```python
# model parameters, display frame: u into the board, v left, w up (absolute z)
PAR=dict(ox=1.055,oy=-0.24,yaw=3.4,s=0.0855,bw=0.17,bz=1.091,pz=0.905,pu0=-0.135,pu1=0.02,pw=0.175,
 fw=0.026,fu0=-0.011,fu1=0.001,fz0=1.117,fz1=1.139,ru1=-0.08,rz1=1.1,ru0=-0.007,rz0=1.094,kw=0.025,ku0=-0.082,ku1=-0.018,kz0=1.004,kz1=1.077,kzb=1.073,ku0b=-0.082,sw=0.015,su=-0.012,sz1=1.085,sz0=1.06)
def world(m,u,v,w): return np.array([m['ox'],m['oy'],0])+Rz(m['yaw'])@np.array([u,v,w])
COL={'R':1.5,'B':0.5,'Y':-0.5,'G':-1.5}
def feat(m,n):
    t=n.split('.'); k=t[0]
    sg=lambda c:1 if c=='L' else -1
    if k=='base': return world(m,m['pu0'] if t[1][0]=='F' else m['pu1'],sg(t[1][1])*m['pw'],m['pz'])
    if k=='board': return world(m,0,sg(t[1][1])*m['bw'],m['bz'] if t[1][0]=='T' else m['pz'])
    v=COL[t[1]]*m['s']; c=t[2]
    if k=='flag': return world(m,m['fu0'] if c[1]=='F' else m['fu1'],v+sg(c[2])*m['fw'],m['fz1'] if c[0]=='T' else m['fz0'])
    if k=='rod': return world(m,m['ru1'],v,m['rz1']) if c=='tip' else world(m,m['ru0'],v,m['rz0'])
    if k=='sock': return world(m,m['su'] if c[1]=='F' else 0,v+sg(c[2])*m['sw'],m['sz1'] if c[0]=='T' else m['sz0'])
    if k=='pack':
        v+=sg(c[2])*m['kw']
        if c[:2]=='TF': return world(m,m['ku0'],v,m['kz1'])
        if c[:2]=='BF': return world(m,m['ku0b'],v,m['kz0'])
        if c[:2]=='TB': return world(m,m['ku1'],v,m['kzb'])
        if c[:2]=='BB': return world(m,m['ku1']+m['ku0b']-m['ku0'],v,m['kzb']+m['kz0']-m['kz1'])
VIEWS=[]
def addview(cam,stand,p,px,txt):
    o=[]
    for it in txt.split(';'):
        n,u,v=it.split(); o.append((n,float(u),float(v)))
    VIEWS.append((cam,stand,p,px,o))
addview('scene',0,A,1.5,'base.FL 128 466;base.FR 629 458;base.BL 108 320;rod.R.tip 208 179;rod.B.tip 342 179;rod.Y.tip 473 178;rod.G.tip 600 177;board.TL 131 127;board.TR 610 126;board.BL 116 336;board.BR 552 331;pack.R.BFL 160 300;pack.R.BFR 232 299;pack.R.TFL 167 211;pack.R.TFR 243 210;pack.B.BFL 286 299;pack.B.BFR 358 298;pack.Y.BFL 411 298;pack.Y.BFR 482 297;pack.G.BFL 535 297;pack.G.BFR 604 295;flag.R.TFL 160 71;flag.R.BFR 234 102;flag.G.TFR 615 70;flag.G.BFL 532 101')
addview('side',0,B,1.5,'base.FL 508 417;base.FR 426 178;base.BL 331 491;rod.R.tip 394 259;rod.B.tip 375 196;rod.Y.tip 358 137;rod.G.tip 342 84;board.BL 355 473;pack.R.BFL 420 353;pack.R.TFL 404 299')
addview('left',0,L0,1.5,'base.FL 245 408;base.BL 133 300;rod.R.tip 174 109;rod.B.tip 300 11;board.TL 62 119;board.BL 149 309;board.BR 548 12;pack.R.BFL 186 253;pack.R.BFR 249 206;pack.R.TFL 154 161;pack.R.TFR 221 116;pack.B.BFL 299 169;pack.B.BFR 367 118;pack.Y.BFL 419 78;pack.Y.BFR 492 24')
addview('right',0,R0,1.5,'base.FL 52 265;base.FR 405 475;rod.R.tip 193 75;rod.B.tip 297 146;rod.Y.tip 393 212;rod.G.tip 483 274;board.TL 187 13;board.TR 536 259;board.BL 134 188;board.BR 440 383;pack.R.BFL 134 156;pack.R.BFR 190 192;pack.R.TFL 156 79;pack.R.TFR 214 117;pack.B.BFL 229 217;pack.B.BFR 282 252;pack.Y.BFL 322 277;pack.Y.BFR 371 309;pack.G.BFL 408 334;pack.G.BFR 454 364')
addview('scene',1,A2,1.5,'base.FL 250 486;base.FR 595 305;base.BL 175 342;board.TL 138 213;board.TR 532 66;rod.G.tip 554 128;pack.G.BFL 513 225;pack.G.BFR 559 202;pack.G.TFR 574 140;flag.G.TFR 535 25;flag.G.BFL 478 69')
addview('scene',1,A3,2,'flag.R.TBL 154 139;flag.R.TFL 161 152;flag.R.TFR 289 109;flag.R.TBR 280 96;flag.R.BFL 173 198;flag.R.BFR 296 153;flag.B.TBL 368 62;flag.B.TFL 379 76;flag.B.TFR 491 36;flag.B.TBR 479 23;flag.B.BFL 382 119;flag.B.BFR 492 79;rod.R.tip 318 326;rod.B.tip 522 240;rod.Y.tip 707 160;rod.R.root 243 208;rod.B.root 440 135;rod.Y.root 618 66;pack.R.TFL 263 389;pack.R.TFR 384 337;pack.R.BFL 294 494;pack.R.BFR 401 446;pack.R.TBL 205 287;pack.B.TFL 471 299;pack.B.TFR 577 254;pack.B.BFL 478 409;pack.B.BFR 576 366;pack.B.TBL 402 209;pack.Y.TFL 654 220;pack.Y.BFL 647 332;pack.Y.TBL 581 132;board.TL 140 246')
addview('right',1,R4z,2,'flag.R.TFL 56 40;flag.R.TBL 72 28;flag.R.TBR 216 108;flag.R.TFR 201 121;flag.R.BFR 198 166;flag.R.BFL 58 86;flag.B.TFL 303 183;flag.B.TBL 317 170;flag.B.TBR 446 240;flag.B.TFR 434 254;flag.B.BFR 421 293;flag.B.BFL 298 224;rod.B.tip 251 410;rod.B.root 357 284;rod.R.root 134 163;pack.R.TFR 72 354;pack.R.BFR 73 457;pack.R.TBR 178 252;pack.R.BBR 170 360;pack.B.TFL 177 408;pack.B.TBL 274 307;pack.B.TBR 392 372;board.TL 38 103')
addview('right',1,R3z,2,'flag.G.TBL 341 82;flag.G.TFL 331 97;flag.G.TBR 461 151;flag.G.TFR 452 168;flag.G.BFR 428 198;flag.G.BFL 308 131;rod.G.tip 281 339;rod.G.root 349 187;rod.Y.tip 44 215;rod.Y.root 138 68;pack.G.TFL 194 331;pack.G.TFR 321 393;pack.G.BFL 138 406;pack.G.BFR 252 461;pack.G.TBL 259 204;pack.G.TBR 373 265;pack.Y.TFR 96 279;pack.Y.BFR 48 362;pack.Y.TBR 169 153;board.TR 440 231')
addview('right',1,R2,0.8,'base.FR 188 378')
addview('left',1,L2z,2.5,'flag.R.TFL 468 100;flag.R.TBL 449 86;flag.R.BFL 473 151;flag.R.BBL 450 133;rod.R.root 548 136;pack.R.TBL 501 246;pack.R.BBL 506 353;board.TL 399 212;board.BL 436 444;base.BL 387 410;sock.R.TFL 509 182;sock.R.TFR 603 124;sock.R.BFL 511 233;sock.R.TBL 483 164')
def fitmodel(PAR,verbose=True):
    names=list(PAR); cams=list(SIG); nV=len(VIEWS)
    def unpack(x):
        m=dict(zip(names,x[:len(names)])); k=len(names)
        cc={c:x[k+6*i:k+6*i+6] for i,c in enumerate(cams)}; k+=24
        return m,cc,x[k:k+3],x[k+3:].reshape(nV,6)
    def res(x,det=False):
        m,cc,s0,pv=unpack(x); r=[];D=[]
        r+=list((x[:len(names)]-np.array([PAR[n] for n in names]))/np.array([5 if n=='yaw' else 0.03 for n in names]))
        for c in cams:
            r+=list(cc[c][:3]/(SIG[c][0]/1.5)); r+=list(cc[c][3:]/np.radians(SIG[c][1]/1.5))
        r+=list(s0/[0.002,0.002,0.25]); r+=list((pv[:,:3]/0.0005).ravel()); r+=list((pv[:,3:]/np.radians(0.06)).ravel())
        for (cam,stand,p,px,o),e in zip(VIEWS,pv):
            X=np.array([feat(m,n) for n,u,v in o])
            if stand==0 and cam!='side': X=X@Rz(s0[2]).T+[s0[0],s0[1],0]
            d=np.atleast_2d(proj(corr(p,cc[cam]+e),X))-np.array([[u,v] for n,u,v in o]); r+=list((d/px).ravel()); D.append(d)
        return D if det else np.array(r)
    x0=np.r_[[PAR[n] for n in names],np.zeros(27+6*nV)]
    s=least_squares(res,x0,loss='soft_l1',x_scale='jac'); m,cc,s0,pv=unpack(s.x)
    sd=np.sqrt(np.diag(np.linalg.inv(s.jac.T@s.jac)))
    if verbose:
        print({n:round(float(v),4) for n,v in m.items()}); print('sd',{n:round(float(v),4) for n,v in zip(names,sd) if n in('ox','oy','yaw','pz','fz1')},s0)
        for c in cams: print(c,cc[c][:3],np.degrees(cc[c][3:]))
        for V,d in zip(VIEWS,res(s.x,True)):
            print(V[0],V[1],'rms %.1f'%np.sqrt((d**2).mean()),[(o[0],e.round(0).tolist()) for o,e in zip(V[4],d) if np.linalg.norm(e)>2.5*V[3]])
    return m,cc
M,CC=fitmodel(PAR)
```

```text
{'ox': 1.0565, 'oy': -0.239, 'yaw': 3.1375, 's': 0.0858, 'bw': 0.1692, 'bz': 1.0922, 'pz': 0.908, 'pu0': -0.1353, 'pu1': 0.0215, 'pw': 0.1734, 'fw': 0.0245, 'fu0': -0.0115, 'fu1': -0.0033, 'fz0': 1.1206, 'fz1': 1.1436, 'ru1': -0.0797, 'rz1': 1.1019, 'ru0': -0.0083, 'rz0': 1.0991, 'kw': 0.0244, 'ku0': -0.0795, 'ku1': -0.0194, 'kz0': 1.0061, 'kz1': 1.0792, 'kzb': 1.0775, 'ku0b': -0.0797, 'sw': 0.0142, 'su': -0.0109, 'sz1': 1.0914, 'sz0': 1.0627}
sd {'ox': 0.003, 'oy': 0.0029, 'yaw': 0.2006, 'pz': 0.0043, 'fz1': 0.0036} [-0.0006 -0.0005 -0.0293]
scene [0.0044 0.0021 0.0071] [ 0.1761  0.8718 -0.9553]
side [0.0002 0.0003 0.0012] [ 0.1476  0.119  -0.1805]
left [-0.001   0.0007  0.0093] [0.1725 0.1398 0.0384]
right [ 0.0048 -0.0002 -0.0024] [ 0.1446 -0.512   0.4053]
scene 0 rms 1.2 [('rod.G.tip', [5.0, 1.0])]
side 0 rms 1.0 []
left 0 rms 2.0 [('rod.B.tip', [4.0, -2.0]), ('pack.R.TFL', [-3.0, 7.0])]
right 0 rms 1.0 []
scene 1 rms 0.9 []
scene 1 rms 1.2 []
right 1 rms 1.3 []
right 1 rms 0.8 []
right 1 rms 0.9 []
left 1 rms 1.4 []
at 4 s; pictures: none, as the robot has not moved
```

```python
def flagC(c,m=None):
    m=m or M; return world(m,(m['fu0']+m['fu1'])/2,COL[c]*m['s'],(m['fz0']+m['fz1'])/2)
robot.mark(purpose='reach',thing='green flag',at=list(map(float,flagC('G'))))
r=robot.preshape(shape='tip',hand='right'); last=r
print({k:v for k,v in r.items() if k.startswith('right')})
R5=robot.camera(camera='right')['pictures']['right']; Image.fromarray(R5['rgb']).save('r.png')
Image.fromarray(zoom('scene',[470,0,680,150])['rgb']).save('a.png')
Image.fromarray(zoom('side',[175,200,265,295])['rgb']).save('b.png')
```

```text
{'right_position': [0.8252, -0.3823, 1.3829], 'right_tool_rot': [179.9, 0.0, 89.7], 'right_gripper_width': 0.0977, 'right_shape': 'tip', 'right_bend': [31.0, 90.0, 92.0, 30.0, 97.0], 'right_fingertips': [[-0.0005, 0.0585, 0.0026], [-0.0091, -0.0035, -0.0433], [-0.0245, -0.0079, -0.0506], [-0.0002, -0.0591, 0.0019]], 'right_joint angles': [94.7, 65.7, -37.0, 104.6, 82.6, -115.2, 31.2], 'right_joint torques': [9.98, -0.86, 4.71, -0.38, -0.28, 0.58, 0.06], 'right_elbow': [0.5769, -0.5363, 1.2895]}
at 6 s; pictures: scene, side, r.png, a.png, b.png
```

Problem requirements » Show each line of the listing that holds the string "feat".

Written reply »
def feat(m,n):
            X=np.array([feat(m,n) for n,u,v in o])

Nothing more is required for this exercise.